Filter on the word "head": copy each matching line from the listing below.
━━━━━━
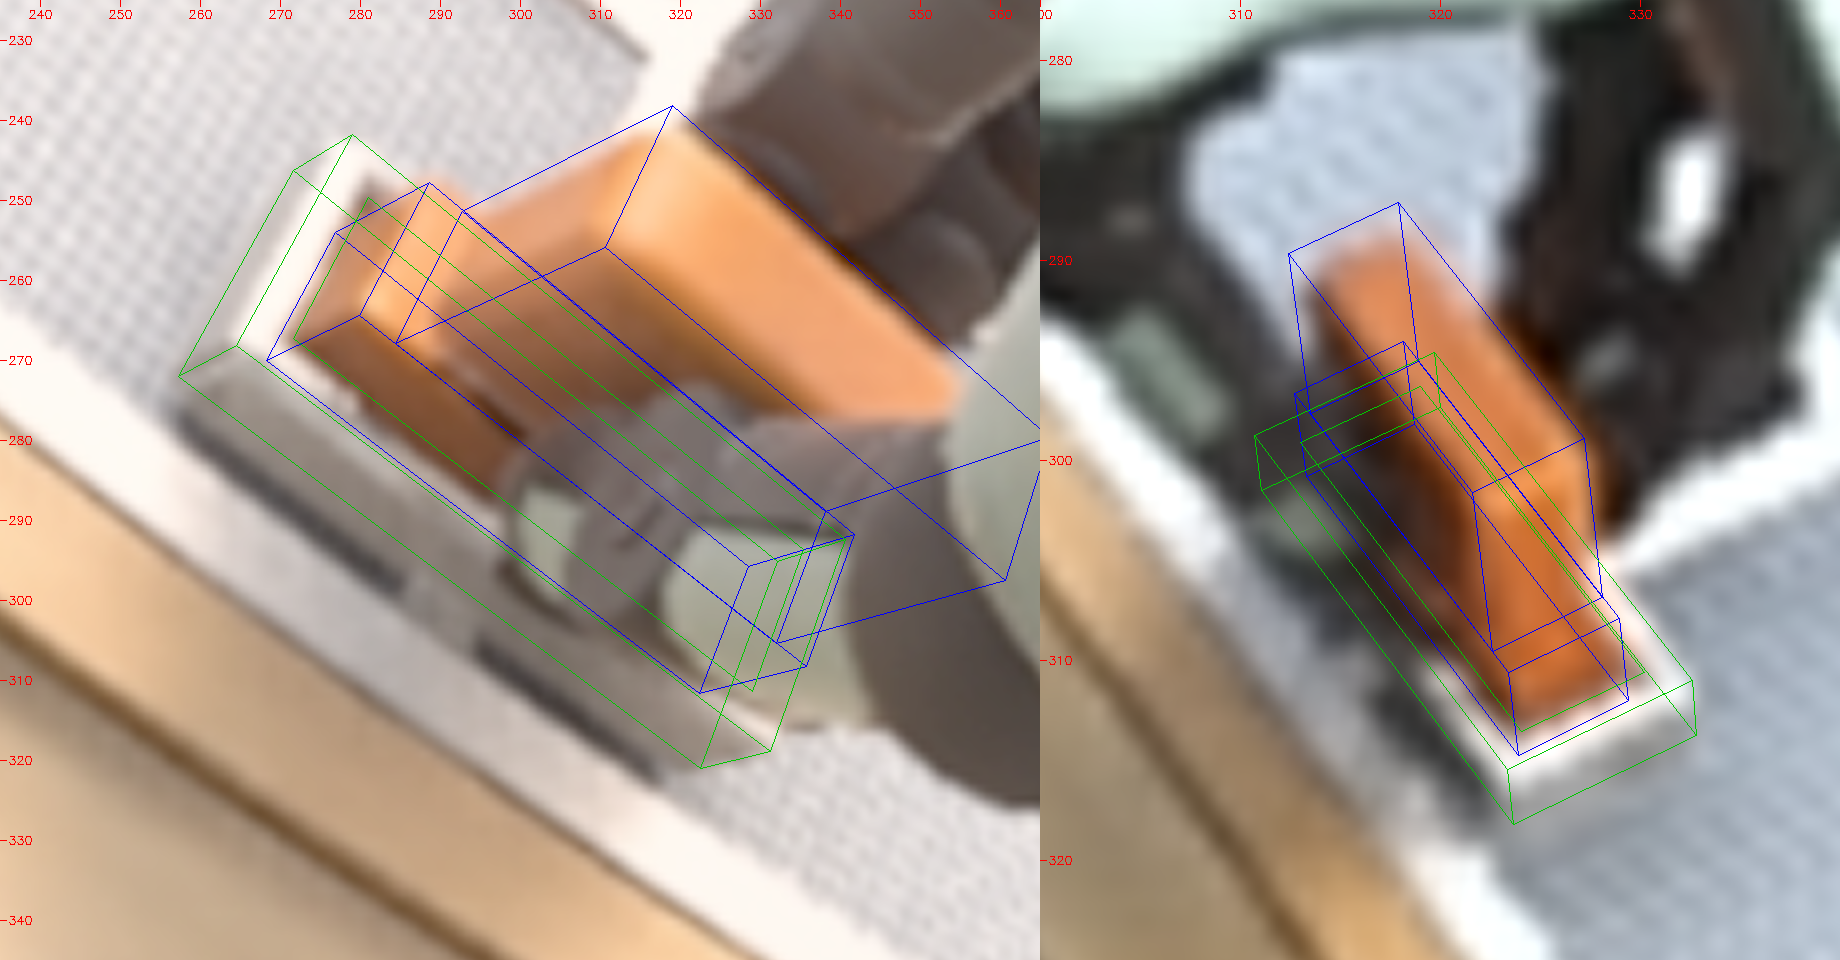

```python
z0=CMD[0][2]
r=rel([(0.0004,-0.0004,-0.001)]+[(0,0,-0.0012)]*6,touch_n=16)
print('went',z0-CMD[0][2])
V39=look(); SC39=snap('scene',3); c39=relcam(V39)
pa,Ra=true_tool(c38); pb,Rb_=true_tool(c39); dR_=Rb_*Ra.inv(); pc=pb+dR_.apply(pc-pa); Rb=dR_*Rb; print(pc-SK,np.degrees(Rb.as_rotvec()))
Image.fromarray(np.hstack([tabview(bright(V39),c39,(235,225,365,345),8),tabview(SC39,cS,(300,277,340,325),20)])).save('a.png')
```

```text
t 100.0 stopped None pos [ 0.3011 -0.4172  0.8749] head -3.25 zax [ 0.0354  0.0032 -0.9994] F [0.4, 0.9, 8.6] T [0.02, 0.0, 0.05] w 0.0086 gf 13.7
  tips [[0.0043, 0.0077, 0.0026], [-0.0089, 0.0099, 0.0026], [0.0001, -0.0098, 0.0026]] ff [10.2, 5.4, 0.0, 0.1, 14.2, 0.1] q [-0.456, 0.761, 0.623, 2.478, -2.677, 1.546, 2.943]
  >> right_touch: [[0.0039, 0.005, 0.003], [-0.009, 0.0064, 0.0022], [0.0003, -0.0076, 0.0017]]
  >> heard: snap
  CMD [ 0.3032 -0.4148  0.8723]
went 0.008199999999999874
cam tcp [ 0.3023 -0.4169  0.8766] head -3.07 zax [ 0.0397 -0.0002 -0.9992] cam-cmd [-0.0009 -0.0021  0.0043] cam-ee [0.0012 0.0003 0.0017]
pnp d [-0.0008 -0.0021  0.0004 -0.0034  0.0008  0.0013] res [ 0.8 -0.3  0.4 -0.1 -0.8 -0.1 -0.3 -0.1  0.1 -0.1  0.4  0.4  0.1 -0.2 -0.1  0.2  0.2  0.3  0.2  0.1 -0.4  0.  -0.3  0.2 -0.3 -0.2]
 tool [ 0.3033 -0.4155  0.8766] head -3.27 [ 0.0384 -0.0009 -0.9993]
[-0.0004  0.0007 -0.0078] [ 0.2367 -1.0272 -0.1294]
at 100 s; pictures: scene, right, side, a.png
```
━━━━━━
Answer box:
t 100.0 stopped None pos [ 0.3011 -0.4172  0.8749] head -3.25 zax [ 0.0354  0.0032 -0.9994] F [0.4, 0.9, 8.6] T [0.02, 0.0, 0.05] w 0.0086 gf 13.7
cam tcp [ 0.3023 -0.4169  0.8766] head -3.07 zax [ 0.0397 -0.0002 -0.9992] cam-cmd [-0.0009 -0.0021  0.0043] cam-ee [0.0012 0.0003 0.0017]
 tool [ 0.3033 -0.4155  0.8766] head -3.27 [ 0.0384 -0.0009 -0.9993]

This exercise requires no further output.